While not toxic to animals, imidazolinones are so potent to weeds that it takes only 1 to 2 ounces per acre to control nearly all rice field weeds, and the herbicides are particularly effective on red rice. By comparison, many rice herbicides now used are applied at rates of several pounds per acre, and they do not control red rice. Replacing these larger volume herbicides with the imidazolinone herbicides will result in a reduction in herbicide release into the environment, and the imidazolinone herbicides are less toxic to begin with.
After more than a decade of searching through some 1 billion rice seeds and plants, an individual plant with an AHAS enzyme resistant to imidazolinone herbicides was found. This single survivor was transferred to the greenhouse for further work. The seeds it produced were planted, and the resulting seedlings sprayed with herbicide. They also were resistant, proving that the parental plant was indeed herbicide-resistant and not an “escape,” a plant missed while spraying. It also proved that its progeny inherited the resistance trait.
A program for breeding the trait into higher-yielding varieties was then initiated, and conventional plant breeding techniques were used to transfer the trait into established and promising new rice varieties. Seed collected from these crosses was planted in the field, comprising more than 2,000 unique rows. As the rice approached harvest, rice breeders were invited to visit the field and select seed from plants they felt showed promise. The first two U.S. varieties of Clearfield rice originated from this field and were released from the LSU AgCenter’s Rice Research Station as CL 121 and CL 141.
Meanwhile, the search continued for additional herbicide-resistant rice plants, with the hope of finding a higher resistance level. The first plant discovered had sufficient resistance for commercial use, but sometimes exhibited injury symptoms from the herbicide application. The plants recovered and yields were not affected, but a higher resistance level would avoid the temporary discoloration and slowing of growth sometimes observed.
During the subsequent five-year period, another billion seeds and seedlings were tested before a second herbicide-resistant plant was discovered.
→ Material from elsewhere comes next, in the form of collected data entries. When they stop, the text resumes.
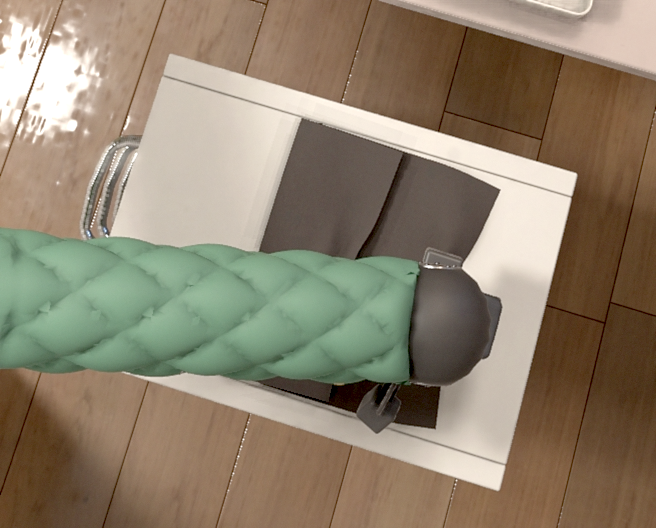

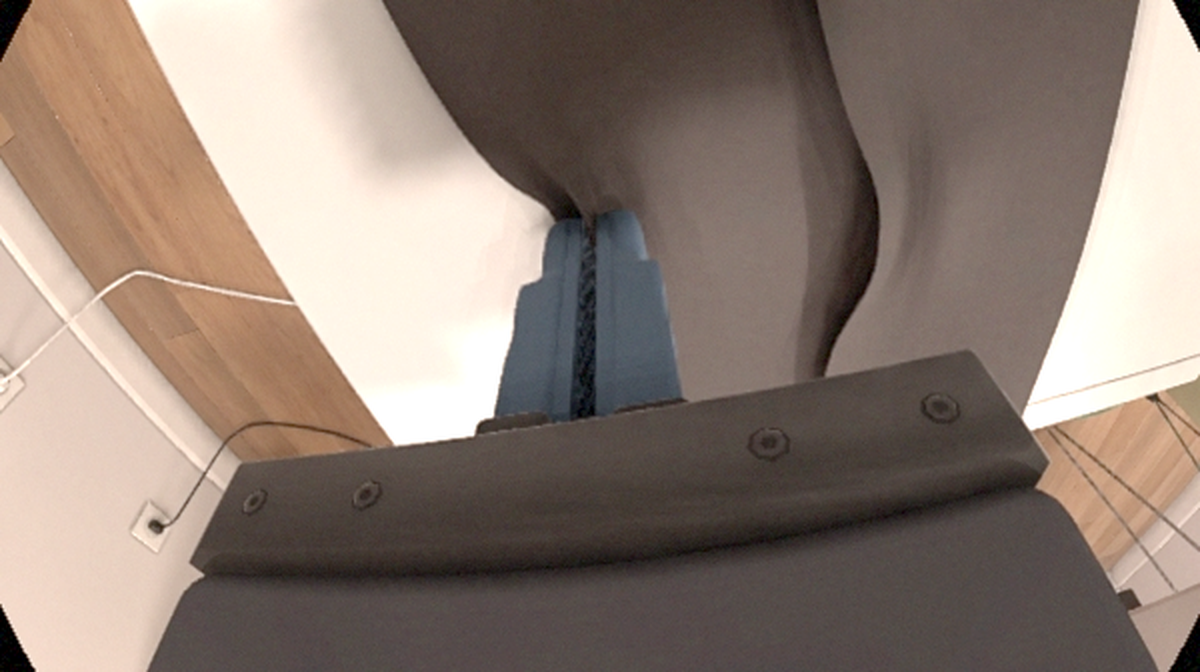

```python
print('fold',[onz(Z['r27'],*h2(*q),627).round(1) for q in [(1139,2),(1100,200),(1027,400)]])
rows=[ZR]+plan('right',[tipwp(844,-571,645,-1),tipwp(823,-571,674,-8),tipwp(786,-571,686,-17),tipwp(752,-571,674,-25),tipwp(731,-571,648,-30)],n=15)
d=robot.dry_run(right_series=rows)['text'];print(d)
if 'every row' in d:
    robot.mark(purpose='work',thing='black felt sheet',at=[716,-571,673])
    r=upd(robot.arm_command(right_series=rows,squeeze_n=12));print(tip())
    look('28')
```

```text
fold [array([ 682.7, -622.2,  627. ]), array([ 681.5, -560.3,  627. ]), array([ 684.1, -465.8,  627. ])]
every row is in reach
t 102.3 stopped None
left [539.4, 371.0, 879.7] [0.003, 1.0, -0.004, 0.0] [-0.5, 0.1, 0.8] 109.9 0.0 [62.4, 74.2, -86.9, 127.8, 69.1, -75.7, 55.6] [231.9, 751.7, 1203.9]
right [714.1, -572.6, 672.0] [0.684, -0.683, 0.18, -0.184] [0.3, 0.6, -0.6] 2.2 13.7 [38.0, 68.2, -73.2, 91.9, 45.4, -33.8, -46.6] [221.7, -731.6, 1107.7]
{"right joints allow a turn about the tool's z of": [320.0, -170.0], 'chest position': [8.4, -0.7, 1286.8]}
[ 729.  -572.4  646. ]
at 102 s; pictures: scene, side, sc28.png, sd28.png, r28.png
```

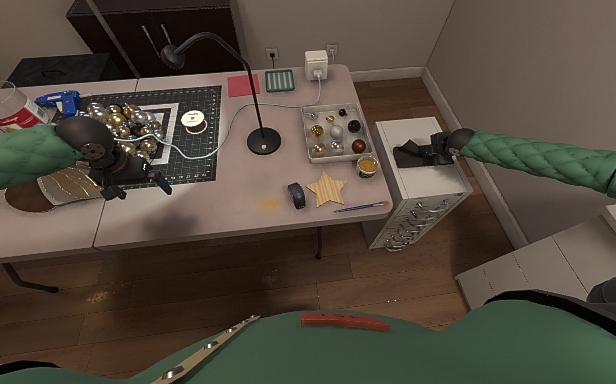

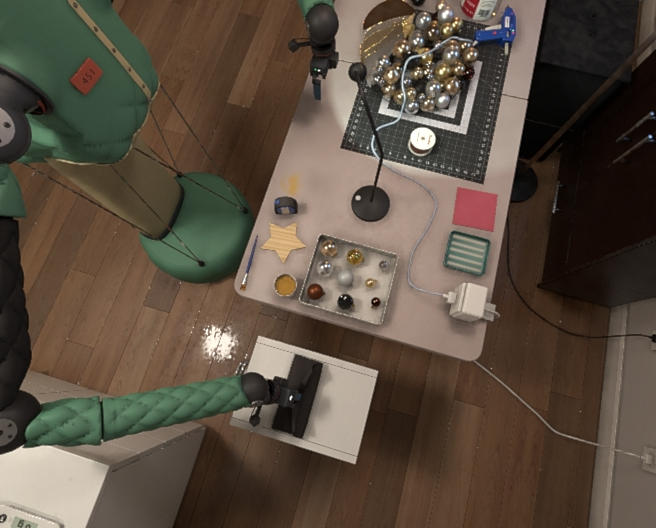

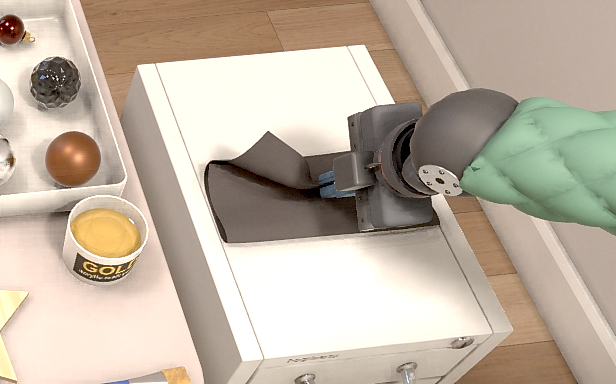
Further testing of progeny from this plant indicated that it was considerably more herbicide-resistant than the first plant discovered. It exhibited almost no injury symptoms, even when subjected to excessively high rates of the most potent imidazolinone herbicides tested. It was also high-yielding and produced excellent quality grain. An increase of the seeds tracing back to this discovered plant was conducted to develop the rice variety named CL 161 for release to growers. Within a year CL 161 essentially replaced CL 121 and CL 141, and the acreage planted to Clearfield rice in 2003 increased by nearly threefold over the previous year. The number of acres planted with this naturally herbicide-resistant rice is expected to continue to increase for several years.
Timothy P. Croughan, Professor, Rice Research Station, Crowley, La.
(This article appeared in the fall 2003 issue of Louisiana Agriculture.)